Airline pricing is a good example of price discrimination. Airlines set different prices for first-class and excursion. Suppose the economics division of a major airline company estimates the demand and marginal revenue functions for first-class and excursion fares from Los Angeles to Beijing as:
First Class
Qa = 2100 - 0.5 Pa
MRa = 4200 - 4 Qa
Excursion
Qb = 8800 - 4 Pb
MRb =2200 - 0.5 Qb
where Q = number of passengers and P = ticket price
a. If the marginal cost of production is $200 per passenger, what fare and what number of passengers will maximize profit?

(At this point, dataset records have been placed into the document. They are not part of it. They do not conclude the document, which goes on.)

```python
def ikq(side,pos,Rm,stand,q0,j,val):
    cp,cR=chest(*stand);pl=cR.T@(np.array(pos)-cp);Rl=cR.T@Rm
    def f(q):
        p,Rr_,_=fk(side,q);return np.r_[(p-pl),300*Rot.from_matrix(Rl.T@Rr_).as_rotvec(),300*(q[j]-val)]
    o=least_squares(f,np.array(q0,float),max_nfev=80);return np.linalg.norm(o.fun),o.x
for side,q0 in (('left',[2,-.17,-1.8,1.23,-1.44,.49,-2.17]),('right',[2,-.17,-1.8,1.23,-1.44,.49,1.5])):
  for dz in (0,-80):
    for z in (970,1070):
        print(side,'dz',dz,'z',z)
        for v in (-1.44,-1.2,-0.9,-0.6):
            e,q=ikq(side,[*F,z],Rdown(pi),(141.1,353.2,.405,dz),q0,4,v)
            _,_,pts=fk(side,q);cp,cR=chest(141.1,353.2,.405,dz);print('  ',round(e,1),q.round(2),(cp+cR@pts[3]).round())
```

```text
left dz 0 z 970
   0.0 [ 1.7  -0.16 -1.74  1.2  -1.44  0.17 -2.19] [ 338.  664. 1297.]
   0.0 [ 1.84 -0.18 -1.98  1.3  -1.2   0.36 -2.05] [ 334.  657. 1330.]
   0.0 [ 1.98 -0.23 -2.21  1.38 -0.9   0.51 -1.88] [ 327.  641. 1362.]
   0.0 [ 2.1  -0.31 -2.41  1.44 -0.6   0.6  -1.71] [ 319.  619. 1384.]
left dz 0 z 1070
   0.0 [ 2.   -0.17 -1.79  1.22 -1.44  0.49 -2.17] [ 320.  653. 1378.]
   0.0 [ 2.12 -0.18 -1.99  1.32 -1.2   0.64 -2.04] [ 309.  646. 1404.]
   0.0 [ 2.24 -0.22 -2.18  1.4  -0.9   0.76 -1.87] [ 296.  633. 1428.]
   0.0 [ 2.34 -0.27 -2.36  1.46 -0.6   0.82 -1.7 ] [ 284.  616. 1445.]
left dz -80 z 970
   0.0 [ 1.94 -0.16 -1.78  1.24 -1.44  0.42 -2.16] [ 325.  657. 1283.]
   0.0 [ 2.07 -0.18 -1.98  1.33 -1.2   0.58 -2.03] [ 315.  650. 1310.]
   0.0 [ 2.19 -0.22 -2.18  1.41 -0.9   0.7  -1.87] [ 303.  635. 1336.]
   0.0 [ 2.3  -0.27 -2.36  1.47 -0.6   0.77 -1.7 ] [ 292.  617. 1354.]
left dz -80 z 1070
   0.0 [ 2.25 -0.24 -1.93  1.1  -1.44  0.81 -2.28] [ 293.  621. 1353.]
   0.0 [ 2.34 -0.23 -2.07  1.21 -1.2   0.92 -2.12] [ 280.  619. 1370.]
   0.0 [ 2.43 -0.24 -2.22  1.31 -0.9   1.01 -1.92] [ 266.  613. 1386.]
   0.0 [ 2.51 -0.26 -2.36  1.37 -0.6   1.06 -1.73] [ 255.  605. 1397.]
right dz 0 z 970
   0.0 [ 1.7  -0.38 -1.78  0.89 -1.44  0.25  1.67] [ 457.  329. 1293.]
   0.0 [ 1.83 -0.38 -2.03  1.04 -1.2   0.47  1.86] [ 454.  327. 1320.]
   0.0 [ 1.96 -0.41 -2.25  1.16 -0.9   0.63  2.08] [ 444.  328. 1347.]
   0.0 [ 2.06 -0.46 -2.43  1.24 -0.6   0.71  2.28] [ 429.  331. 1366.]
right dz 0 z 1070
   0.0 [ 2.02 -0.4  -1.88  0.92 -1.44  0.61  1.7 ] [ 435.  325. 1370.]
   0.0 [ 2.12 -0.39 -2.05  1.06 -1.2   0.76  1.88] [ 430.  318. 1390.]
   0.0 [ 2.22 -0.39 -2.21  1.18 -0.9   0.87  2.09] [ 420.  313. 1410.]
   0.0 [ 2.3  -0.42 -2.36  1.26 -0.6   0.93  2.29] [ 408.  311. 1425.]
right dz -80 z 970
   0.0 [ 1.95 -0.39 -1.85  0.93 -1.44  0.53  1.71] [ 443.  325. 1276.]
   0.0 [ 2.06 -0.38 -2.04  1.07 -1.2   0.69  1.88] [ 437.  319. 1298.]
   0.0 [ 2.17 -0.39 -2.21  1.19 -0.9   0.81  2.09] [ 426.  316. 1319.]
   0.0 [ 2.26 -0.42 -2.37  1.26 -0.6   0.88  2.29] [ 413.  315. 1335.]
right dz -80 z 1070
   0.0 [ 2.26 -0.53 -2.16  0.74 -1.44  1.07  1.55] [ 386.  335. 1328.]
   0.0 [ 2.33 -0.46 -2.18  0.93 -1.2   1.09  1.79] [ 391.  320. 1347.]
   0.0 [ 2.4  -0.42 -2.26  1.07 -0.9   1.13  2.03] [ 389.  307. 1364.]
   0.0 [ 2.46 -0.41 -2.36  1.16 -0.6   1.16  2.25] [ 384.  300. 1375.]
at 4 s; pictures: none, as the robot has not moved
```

b. Would the airline make more profit by charging a single price? (If a single price is to be set, the demand equations from each market segment have to be combined)
First, lets re-write the demand equations, to be P=f(Q).
First class:
Pa = 4200 - 2Qa
MRa = 4200 - 4Qa
Excursion:
Pb = 2200 - .25*Qb
MRb = 2200 - .5*Qb
a) set MC = MR in each equation, then solve for Qa and Qb. I get Qa=1000, Qb=4000. Ergo, Pa=2200, Pb=1200.
b) Undoubtedly, the airline will make more profit by charging two prices instead of one. The two prices I calculated are the profit-maximizing prices in each market; so the firm cant do any better than that.
(Do you need to calculate the profit-maximizing price if the firm was forced to charge a single price??. It's a little tricky operation, but very do-able.)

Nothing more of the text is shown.